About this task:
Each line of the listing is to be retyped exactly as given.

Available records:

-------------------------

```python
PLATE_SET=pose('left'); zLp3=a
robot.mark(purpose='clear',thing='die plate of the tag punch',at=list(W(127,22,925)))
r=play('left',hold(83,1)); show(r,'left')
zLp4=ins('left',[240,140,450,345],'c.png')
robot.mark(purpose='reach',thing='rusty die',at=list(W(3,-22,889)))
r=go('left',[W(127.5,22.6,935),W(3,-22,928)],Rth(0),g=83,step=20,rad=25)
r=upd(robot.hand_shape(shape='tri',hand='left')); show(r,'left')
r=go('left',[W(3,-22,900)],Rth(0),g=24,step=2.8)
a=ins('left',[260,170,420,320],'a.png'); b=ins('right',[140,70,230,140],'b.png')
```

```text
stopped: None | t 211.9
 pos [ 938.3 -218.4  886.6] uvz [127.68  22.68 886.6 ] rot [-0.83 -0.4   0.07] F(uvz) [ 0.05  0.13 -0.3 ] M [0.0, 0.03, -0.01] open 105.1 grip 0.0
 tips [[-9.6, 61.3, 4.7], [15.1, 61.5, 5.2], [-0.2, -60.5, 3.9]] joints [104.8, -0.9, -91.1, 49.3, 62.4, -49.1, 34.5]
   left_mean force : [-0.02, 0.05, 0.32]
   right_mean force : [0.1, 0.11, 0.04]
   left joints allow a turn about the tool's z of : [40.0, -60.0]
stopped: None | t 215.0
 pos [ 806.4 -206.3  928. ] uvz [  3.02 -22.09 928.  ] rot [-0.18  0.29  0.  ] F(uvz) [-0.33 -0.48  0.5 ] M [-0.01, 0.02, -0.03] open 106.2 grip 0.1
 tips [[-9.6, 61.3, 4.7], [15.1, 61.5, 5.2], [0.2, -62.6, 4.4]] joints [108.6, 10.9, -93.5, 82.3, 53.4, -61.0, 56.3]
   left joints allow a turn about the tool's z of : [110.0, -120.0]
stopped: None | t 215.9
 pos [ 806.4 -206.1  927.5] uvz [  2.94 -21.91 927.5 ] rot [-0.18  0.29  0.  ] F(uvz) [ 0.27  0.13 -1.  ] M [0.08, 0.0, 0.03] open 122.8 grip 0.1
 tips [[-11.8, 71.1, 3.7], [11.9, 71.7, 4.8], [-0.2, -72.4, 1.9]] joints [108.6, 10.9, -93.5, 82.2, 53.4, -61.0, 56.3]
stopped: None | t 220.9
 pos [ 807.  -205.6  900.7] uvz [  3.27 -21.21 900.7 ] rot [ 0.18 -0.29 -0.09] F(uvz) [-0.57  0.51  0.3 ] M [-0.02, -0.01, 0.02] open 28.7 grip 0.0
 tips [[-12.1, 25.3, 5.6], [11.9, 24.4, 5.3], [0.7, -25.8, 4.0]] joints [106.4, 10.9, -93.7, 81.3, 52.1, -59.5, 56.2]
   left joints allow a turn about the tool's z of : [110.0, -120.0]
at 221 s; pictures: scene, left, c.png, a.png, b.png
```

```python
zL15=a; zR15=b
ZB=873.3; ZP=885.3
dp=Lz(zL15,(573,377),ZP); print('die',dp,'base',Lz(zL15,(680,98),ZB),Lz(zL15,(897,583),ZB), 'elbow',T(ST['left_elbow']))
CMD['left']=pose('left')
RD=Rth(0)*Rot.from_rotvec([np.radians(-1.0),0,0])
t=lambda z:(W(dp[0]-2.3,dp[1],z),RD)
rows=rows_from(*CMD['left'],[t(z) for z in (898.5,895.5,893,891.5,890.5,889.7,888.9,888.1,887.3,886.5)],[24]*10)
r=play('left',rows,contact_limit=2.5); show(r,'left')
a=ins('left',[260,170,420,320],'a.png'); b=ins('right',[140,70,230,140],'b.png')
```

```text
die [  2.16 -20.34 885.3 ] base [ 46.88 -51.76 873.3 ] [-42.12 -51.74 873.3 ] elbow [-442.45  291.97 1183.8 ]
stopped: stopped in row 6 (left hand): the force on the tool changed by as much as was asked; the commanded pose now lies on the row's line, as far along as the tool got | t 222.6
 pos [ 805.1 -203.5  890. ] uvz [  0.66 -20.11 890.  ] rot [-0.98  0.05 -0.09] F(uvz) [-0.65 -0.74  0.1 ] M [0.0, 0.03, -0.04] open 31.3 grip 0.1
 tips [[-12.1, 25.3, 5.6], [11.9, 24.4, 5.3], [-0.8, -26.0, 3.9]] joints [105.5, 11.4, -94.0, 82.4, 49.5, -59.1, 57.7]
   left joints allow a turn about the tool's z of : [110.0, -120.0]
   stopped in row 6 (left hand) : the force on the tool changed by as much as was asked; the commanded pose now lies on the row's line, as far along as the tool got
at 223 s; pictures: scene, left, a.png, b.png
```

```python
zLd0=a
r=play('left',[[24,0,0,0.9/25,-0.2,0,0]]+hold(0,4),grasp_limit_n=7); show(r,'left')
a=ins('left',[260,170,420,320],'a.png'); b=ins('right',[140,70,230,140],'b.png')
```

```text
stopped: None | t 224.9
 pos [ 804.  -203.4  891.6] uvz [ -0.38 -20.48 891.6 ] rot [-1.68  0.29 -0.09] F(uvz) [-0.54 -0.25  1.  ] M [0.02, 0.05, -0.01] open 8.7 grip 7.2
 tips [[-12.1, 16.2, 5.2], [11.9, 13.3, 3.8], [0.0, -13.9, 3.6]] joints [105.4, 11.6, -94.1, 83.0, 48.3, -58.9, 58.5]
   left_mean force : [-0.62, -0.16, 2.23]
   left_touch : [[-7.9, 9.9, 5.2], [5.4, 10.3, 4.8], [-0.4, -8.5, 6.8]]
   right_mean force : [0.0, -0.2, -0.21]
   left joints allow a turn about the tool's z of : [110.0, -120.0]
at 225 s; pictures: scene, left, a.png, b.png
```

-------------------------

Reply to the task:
```python
PLATE_SET=pose('left'); zLp3=a
robot.mark(purpose='clear',thing='die plate of the tag punch',at=list(W(127,22,925)))
r=play('left',hold(83,1)); show(r,'left')
zLp4=ins('left',[240,140,450,345],'c.png')
robot.mark(purpose='reach',thing='rusty die',at=list(W(3,-22,889)))
r=go('left',[W(127.5,22.6,935),W(3,-22,928)],Rth(0),g=83,step=20,rad=25)
r=upd(robot.hand_shape(shape='tri',hand='left')); show(r,'left')
r=go('left',[W(3,-22,900)],Rth(0),g=24,step=2.8)
a=ins('left',[260,170,420,320],'a.png'); b=ins('right',[140,70,230,140],'b.png')
```

```text
stopped: None | t 211.9
 pos [ 938.3 -218.4  886.6] uvz [127.68  22.68 886.6 ] rot [-0.83 -0.4   0.07] F(uvz) [ 0.05  0.13 -0.3 ] M [0.0, 0.03, -0.01] open 105.1 grip 0.0
 tips [[-9.6, 61.3, 4.7], [15.1, 61.5, 5.2], [-0.2, -60.5, 3.9]] joints [104.8, -0.9, -91.1, 49.3, 62.4, -49.1, 34.5]
   left_mean force : [-0.02, 0.05, 0.32]
   right_mean force : [0.1, 0.11, 0.04]
   left joints allow a turn about the tool's z of : [40.0, -60.0]
stopped: None | t 215.0
 pos [ 806.4 -206.3  928. ] uvz [  3.02 -22.09 928.  ] rot [-0.18  0.29  0.  ] F(uvz) [-0.33 -0.48  0.5 ] M [-0.01, 0.02, -0.03] open 106.2 grip 0.1
 tips [[-9.6, 61.3, 4.7], [15.1, 61.5, 5.2], [0.2, -62.6, 4.4]] joints [108.6, 10.9, -93.5, 82.3, 53.4, -61.0, 56.3]
   left joints allow a turn about the tool's z of : [110.0, -120.0]
stopped: None | t 215.9
 pos [ 806.4 -206.1  927.5] uvz [  2.94 -21.91 927.5 ] rot [-0.18  0.29  0.  ] F(uvz) [ 0.27  0.13 -1.  ] M [0.08, 0.0, 0.03] open 122.8 grip 0.1
 tips [[-11.8, 71.1, 3.7], [11.9, 71.7, 4.8], [-0.2, -72.4, 1.9]] joints [108.6, 10.9, -93.5, 82.2, 53.4, -61.0, 56.3]
stopped: None | t 220.9
 pos [ 807.  -205.6  900.7] uvz [  3.27 -21.21 900.7 ] rot [ 0.18 -0.29 -0.09] F(uvz) [-0.57  0.51  0.3 ] M [-0.02, -0.01, 0.02] open 28.7 grip 0.0
 tips [[-12.1, 25.3, 5.6], [11.9, 24.4, 5.3], [0.7, -25.8, 4.0]] joints [106.4, 10.9, -93.7, 81.3, 52.1, -59.5, 56.2]
   left joints allow a turn about the tool's z of : [110.0, -120.0]
at 221 s; pictures: scene, left, c.png, a.png, b.png
```

```python
zL15=a; zR15=b
ZB=873.3; ZP=885.3
dp=Lz(zL15,(573,377),ZP); print('die',dp,'base',Lz(zL15,(680,98),ZB),Lz(zL15,(897,583),ZB), 'elbow',T(ST['left_elbow']))
CMD['left']=pose('left')
RD=Rth(0)*Rot.from_rotvec([np.radians(-1.0),0,0])
t=lambda z:(W(dp[0]-2.3,dp[1],z),RD)
rows=rows_from(*CMD['left'],[t(z) for z in (898.5,895.5,893,891.5,890.5,889.7,888.9,888.1,887.3,886.5)],[24]*10)
r=play('left',rows,contact_limit=2.5); show(r,'left')
a=ins('left',[260,170,420,320],'a.png'); b=ins('right',[140,70,230,140],'b.png')
```

```text
die [  2.16 -20.34 885.3 ] base [ 46.88 -51.76 873.3 ] [-42.12 -51.74 873.3 ] elbow [-442.45  291.97 1183.8 ]
stopped: stopped in row 6 (left hand): the force on the tool changed by as much as was asked; the commanded pose now lies on the row's line, as far along as the tool got | t 222.6
 pos [ 805.1 -203.5  890. ] uvz [  0.66 -20.11 890.  ] rot [-0.98  0.05 -0.09] F(uvz) [-0.65 -0.74  0.1 ] M [0.0, 0.03, -0.04] open 31.3 grip 0.1
 tips [[-12.1, 25.3, 5.6], [11.9, 24.4, 5.3], [-0.8, -26.0, 3.9]] joints [105.5, 11.4, -94.0, 82.4, 49.5, -59.1, 57.7]
   left joints allow a turn about the tool's z of : [110.0, -120.0]
   stopped in row 6 (left hand) : the force on the tool changed by as much as was asked; the commanded pose now lies on the row's line, as far along as the tool got
at 223 s; pictures: scene, left, a.png, b.png
```

```python
zLd0=a
r=play('left',[[24,0,0,0.9/25,-0.2,0,0]]+hold(0,4),grasp_limit_n=7); show(r,'left')
a=ins('left',[260,170,420,320],'a.png'); b=ins('right',[140,70,230,140],'b.png')
```

```text
stopped: None | t 224.9
 pos [ 804.  -203.4  891.6] uvz [ -0.38 -20.48 891.6 ] rot [-1.68  0.29 -0.09] F(uvz) [-0.54 -0.25  1.  ] M [0.02, 0.05, -0.01] open 8.7 grip 7.2
 tips [[-12.1, 16.2, 5.2], [11.9, 13.3, 3.8], [0.0, -13.9, 3.6]] joints [105.4, 11.6, -94.1, 83.0, 48.3, -58.9, 58.5]
   left_mean force : [-0.62, -0.16, 2.23]
   left_touch : [[-7.9, 9.9, 5.2], [5.4, 10.3, 4.8], [-0.4, -8.5, 6.8]]
   right_mean force : [0.0, -0.2, -0.21]
   left joints allow a turn about the tool's z of : [110.0, -120.0]
at 225 s; pictures: scene, left, a.png, b.png
```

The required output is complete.